Informasi yang diperoleh Tribun Manado menyebutkan material tanah dan bebatuan dari lereng bukit longsor setelah wilayah tersebut diguyur hujan dengan intensitas tinggi sejak pagi hingga siang hari.
Namun, warga di sekitar lokasi diimbau untuk meningkatkan kewaspadaan mengingat hujan masih terus mengguyur sejumlah wilayah di Kabupaten Kepulauan Sangihe.
Peristiwa longsor ini terjadi di tengah peringatan cuaca ekstrem yang sebelumnya telah disampaikan Badan Meteorologi, Klimatologi, dan Geofisika (BMKG).
Masyarakat yang tinggal di kawasan lereng perbukitan, bantaran sungai, dan daerah rawan bencana diminta untuk selalu waspada terhadap potensi longsor maupun banjir.
Sementara itu, Kepala BPBD Kabupaten Kepulauan Sangihe, Wandu Labesi, saat diwawancarai Tribunmanado melalui WhatsApp mengimbau masyarakat untuk meningkatkan kewaspadaan terhadap cuaca ekstrem yang melanda wilayah Sangihe.
"Curah hujan dengan intensitas tinggi yang terjadi sejak pagi hingga saat ini harus diwaspadai oleh kita semua, baik pemerintah kecamatan, kampung, kelurahan, maupun seluruh masyarakat. Kondisi cuaca berpotensi menimbulkan bencana hidrometeorologi seperti banjir, tanah longsor, hingga banjir bandang," kata Labesi.
Ia meminta warga yang bermukim di bantaran sungai untuk terus memantau kondisi debit air.
"Bagi masyarakat yang tinggal di sekitar bantaran sungai, agar memperhatikan kondisi air sungai. Jika debit air mulai meluap, segera lakukan evakuasi secara mandiri ke tempat yang lebih aman," ujarnya.
Selain itu, warga yang tinggal di daerah perbukitan juga diminta untuk meningkatkan kewaspadaan terhadap ancaman longsor.
"Masyarakat yang tinggal di wilayah perbukitan harus terus memperhatikan kondisi cuaca saat ini.

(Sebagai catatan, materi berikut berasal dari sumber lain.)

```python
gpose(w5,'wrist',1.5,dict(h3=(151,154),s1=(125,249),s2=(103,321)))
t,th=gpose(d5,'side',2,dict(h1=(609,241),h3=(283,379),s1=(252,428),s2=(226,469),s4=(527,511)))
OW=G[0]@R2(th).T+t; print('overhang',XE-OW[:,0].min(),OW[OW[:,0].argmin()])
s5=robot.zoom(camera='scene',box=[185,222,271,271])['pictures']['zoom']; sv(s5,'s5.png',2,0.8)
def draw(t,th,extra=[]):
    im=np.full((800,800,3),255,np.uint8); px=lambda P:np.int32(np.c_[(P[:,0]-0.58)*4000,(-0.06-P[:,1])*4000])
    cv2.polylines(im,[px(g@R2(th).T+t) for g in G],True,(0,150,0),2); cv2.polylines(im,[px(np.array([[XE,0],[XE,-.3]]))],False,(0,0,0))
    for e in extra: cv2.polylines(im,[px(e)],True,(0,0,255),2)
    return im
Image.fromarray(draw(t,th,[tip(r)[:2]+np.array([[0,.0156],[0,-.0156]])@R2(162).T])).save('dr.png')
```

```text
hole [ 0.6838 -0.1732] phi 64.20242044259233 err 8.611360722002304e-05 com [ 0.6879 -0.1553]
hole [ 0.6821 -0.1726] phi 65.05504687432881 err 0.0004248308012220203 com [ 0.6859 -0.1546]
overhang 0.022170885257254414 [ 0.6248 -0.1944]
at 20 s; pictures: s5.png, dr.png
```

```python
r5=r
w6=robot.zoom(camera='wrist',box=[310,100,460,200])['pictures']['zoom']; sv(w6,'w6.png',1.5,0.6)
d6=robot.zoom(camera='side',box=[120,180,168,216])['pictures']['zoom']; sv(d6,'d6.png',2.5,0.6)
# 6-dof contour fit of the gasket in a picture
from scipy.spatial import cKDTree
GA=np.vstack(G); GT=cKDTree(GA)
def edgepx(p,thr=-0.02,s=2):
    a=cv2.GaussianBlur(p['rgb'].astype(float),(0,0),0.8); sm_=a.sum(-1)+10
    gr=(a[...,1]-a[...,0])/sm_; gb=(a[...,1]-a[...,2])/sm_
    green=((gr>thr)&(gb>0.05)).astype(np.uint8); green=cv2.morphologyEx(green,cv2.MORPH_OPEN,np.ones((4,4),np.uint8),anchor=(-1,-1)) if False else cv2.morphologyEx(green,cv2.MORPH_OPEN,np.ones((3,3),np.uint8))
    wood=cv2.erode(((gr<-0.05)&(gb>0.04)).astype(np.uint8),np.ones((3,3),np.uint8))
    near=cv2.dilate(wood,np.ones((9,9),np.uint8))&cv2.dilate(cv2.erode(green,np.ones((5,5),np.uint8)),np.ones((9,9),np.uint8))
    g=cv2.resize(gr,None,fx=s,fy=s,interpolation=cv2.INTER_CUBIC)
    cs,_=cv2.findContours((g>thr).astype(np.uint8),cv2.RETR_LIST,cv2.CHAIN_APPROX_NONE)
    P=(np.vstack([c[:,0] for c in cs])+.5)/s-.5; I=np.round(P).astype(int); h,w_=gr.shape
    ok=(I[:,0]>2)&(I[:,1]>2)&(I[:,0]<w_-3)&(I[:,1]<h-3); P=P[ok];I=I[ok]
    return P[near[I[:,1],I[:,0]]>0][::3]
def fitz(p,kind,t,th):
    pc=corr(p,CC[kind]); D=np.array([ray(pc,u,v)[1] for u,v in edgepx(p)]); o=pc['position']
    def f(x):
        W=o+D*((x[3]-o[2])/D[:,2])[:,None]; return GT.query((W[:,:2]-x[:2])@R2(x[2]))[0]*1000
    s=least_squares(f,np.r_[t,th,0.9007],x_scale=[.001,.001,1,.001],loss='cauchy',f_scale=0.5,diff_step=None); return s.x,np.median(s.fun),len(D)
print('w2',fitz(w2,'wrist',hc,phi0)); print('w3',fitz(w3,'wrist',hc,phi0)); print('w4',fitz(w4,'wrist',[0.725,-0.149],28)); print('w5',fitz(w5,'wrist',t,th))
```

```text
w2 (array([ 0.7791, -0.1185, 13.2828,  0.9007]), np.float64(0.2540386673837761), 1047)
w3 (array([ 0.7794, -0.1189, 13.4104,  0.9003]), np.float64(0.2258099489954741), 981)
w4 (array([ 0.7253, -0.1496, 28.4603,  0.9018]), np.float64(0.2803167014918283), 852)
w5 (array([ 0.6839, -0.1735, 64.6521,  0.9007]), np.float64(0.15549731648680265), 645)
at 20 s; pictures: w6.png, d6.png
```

Untuk meminimalisir risiko terjadinya tanah longsor, apabila diperlukan segera lakukan evakuasi mandiri ke lokasi yang lebih aman," tambahnya.
Labesi juga meminta pemerintah kampung, kelurahan, dan kecamatan untuk aktif memantau kondisi wilayah masing-masing.
"Kami meminta pemerintah kampung, kelurahan, dan kecamatan agar terus memonitor wilayah kerja masing-masing. Jika terjadi dampak akibat cuaca ekstrem, segera laporkan kepada pemerintah daerah agar dapat dilakukan langkah-langkah penanganan secepatnya," tegasnya.